All the public discussions about the counter-guerrilla in the context of the Ergenekon operations, the consciousness of the masses growing especially since the assassination of the Armenian journalist Hrant Dink in January 2007 and the mass protests following it, strongly put the issue of demanding account on the agenda of a broad public opinion.
The
ESP (Socialist Platform of the Oppressed) organised from August 9 to September 12 every Saturday at 11 am actions in many cities demanding the conviction of those responsible for the massacres of the counter-guerrilla and the clearing of these crimes. Every week, they put one massacre, assassination or attack at the centre and prepared detailed "indictments of the people" reminding the facts and demanding justice. Among the topics discussed were the counter-guerrilla massacres in
Maras ,
Corum , Sivas,
Gazi and Gungoren, the assassinations of intellectuals, forced disappearances and prison massacres, massacres against the working class and revolutionaries, anticommunist terror, the crimes of the dirty war in Kurdistan, the massacres against non-Moslem people and finally the military coups.
Thereafter, the Socialist Platform of the Oppressed continued demanding justice by organizing a bicycle tour between September 23 and 28 under the slogan ""The counter-guerrilla must be dissolved, the putschists must be convicted.
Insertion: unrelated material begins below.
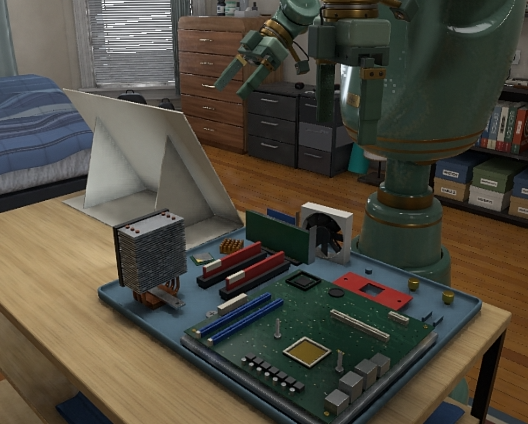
We want justice" stopping at places, where massacres and other crimes took place and organising press conference there.
Also many other events and actions demanding justice took place all over Turkey and Northern Kurdistan around the September 12. The biggest meeting took place on September 13 in Izmir organised by the
DISK (Confederation of Revolutionary Workers' Unions), where 40,000 people made clear, that they did not forget the fascist coup even after so many years and raised the demand to convict the putschist generals. Many trade-unions, platforms and political parties, among them the ESP,
DTP (Party of Democratic Society), DISK,
KESK (Confederation of Public Employees' Unions),
SDP (Party of Socialist Democracy) and many others, marched shoulder on shoulder against the putschists.
The mass meetings of this year have shown, that there is a big potential in our country for the development of a strong mass movement demanding account from the putschist generals like the peoples in Latin America already did. The conditions are ripening for calling to account not only the putschist generals of September 12, but also those responsible of the dirty war in Kurdistan, for all the crimes of the counter-guerrilla like forced disappearance, extra-legal killings, mass massacres, assassinations of progressive intellectuals, to put it in a nutshell, the regime as a whole, because all this crimes of the putschists and elements of the counter-guerrilla are no separate issues, but links of the same chain, the counter-guerrilla regime itself, and it is time to call upon the people to demand account in the streets.
The next important date for demanding justice will be October 20, the first day of the Ergenekon trial. Many of the criminals of the counter-guerrilla will sit in the dock and we have to use this opportunity to demand justice. The bourgeois courts will not do this for us, only the peoples are able to ask for account and convict them.